Philippe Tabarot, le vice-président de la région Provence-Alpes-Côte d’Azur, délégué aux Transports et à la Sécurité, dresse un bilan de l’appel à manifestation d’intérêt lancé en début d’année pour sonder le marché sur l’ouverture à la concurrence dans les TER.
Ville, Rail & Transports. Où en est l’appel à manifestation d’intérêt lancé par la région ?
Philippe Tabarot. Nous sommes entrés dans la dernière phase de notre appel à manifestation d’intérêt (AMI). C’est une phase plus politique, l’occasion d’échanger et d’obtenir des réponses aux questions que nous nous posons. Je vous rappelle que cet AMI n’engage en rien. Cette démarche est l’occasion de mieux connaître les opérateurs et de mieux connaître notre réseau. Nous appliquerons la loi et attendrons les décrets d’application pour lancer dès que possible le vrai appel d’offres.

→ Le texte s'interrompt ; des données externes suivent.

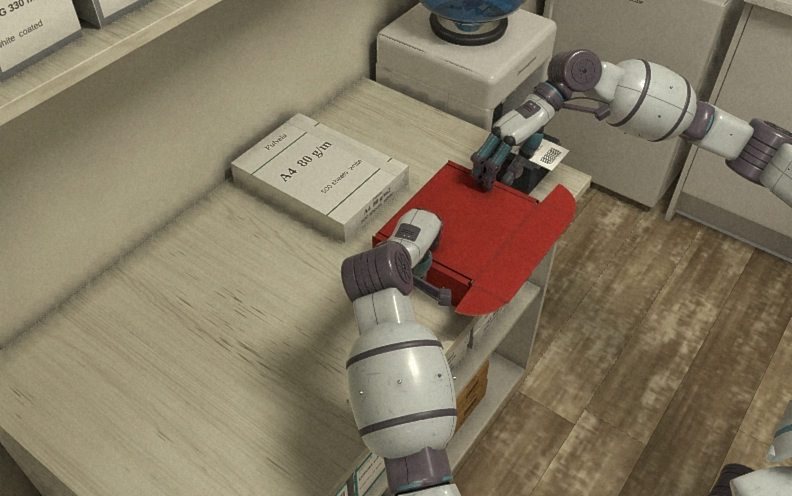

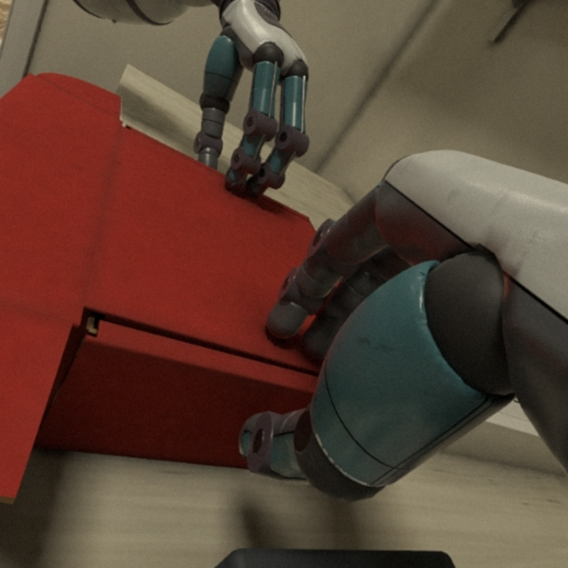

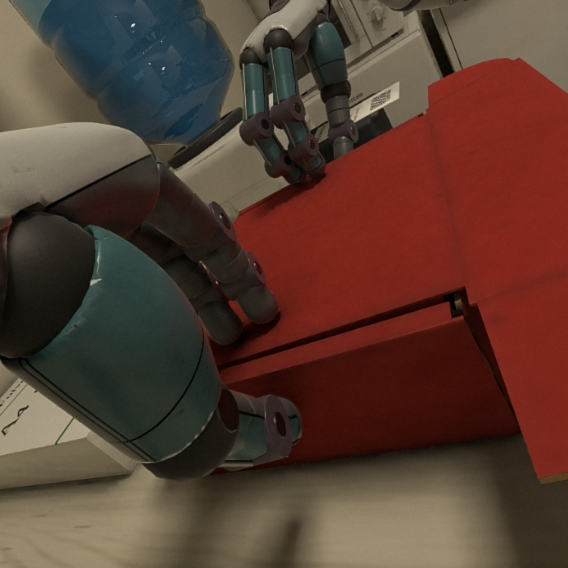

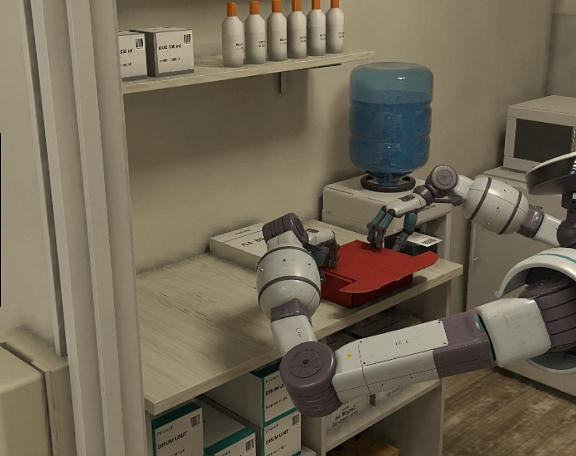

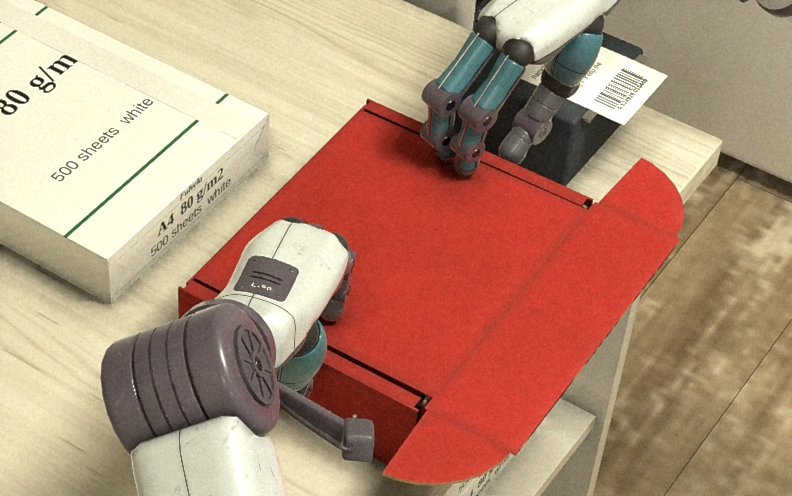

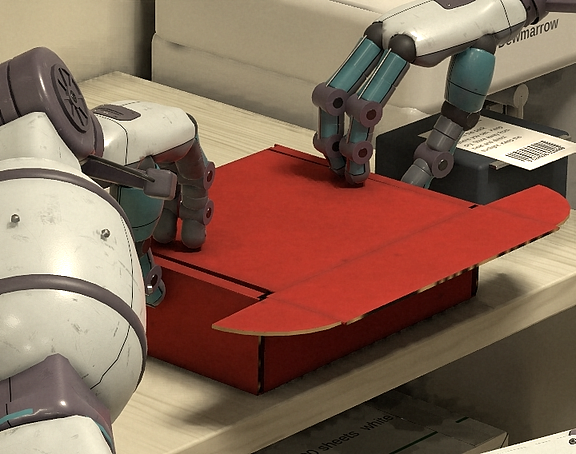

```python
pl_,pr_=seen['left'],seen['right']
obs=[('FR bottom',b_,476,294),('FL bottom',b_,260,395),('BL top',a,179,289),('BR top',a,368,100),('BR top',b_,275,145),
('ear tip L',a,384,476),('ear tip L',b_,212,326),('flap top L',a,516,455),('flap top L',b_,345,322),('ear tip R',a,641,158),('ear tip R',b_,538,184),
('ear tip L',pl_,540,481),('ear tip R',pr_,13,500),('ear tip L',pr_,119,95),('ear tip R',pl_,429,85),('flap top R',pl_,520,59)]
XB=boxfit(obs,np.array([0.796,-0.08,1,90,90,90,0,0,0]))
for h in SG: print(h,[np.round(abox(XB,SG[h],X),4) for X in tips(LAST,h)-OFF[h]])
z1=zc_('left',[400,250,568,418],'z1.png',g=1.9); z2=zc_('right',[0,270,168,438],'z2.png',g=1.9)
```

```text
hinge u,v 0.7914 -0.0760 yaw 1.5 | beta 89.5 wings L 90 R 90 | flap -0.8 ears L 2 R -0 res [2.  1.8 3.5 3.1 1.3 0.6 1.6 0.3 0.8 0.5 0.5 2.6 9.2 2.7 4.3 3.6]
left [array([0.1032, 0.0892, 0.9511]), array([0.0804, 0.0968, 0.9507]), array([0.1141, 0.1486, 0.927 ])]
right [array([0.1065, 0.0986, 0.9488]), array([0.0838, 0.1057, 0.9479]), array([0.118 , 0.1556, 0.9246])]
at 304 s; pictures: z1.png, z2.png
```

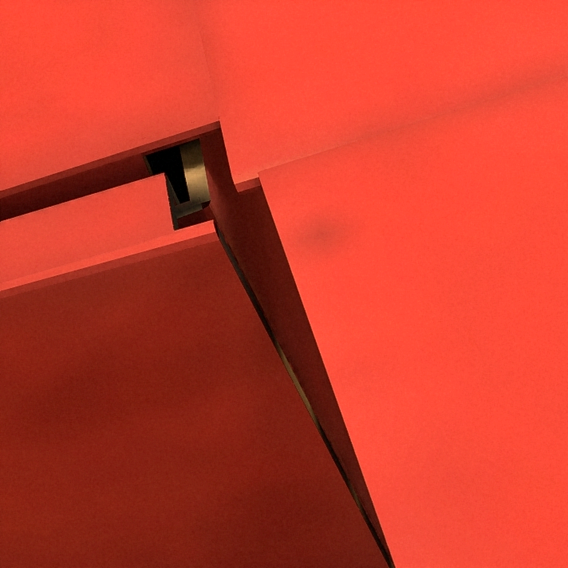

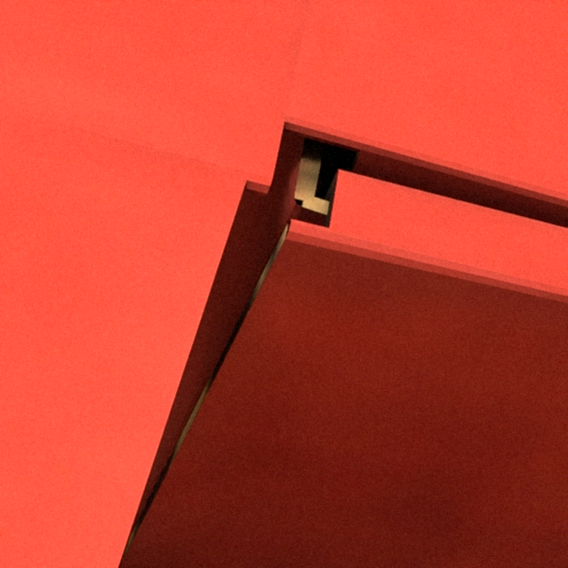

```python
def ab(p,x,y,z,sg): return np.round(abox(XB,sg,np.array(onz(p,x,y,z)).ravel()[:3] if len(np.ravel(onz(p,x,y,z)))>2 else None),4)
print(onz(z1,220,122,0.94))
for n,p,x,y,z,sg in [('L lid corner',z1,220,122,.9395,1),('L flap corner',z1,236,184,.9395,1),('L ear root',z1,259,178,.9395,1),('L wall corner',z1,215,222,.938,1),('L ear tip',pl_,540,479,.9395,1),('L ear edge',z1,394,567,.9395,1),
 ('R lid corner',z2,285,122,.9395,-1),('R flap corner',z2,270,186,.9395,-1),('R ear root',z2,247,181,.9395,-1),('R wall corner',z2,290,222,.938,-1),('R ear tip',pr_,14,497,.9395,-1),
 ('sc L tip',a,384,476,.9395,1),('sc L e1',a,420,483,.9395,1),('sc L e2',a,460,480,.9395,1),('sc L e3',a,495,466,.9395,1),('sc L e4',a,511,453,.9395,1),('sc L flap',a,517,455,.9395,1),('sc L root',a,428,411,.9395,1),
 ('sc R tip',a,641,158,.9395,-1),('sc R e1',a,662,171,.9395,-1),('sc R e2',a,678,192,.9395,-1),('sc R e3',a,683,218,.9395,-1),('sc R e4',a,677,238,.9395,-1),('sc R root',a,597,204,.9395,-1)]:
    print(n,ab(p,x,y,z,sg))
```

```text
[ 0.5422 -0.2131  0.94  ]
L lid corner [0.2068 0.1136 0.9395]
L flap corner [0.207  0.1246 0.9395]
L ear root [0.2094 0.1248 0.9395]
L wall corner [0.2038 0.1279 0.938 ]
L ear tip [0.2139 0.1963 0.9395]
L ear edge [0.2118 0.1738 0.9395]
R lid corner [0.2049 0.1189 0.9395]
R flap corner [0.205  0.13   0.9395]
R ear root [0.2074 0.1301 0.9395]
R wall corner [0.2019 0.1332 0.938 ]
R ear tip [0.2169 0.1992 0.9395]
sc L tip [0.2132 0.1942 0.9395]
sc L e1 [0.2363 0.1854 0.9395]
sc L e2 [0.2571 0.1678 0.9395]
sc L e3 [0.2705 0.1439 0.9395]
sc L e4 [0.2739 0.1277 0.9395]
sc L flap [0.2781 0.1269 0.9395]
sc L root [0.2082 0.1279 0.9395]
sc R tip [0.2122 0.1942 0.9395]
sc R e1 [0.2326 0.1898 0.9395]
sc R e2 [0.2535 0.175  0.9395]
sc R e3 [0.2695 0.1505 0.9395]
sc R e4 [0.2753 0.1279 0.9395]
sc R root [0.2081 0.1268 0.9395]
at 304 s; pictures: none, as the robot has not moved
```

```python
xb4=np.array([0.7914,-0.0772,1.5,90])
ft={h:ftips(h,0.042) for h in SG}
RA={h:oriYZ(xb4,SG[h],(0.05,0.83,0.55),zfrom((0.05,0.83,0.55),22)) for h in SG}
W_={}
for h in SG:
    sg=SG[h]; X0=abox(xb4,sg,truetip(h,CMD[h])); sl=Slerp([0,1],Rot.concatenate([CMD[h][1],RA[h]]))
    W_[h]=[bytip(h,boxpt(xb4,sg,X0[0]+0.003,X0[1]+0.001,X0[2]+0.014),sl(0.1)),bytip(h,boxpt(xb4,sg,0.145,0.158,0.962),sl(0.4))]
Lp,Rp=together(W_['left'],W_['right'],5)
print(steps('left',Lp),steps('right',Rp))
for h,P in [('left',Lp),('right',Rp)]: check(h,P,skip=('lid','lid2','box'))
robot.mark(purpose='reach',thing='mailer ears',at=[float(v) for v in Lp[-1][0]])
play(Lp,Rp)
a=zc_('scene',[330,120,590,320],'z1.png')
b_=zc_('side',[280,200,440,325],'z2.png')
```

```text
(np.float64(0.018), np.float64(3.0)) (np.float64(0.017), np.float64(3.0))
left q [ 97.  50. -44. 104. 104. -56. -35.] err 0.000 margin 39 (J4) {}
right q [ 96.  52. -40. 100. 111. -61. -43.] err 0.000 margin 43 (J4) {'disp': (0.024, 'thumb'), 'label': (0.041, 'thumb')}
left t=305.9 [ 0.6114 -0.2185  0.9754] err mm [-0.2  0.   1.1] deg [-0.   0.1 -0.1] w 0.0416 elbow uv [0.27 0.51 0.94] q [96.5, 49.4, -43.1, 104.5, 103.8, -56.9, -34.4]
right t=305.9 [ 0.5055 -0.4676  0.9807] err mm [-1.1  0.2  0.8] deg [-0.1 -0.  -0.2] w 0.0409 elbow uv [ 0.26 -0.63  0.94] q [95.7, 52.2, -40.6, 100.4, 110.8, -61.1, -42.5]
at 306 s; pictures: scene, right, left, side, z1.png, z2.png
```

Nous verserons 30 000 euros aux opérateurs pour les rembourser en partie des frais engagés.
V R&T. Avec combien d’opérateurs avez-vous finalement échangé ?
P. T. Sur les dix candidats qui se sont présentés initialement, huit ont présenté des dossiers correspondant à notre demande : Transdev, RATP Dev, Thello, RDT 13, RegioRail, Arriva, Bombardier et Alpha Trains. Notre AMI s’adressait en effet soit à des entreprises ferroviaires, soit à des entreprises en lien avec le ferroviaire, notamment avec la maintenance et le matériel.
Quant à MTR, ses responsables nous ont écrit une lettre d’intention mais sans répondre exactement à ce que nous demandions. Et Keolis n’a pas donné suite, après avoir manifesté un grand intérêt…
VR&T. Les propositions avancées par les opérateurs vous ont-elles semblé novatrices ?
P. T. Nous avons découvert beaucoup d’idées intéressantes sur le matériel, la distribution, la sécurité… Nous avions proposé à titre indicatif trois lots que nous pourrions ouvrir à la concurrence. Nous avons donné la possibilité aux opérateurs de nous dire s’ils étaient intéressés par d’autres lots. En résumé, ils nous ont dit qu’ils étaient très intéressés par notre réseau, que cela leur permettrait de se développer ailleurs s’ils sont retenus, et qu’ils attendent maintenant de voir ce qu’il va ressortir des négociations entre l’UTP et les organisations syndicales, notamment sur la question des transferts de personnel de la SNCF.
VR&T. Où en est le contentieux avec la SNCF ?
P. T. Les discussions ont repris avec la SNCF. Nous voulons retrouver une bonne qualité de service, ce qui n’est pas le cas aujourd’hui.
Dans le cadre de notre différend financier, la SNCF nous bloque sur deux dossiers, l’un concernant le nouveau centre de maintenance de Nice dont nous avons besoin, l’autre sur une commande de matériel de 170 millions d’euros. La SNCF ne veut pas avancer sur ces deux dossiers tant que nous n’aurons pas réglé notre contentieux. C’est inacceptable ! On ne peut pas prendre ainsi en otage les usagers. Malgré tout, nous travaillons à la sortie de crise.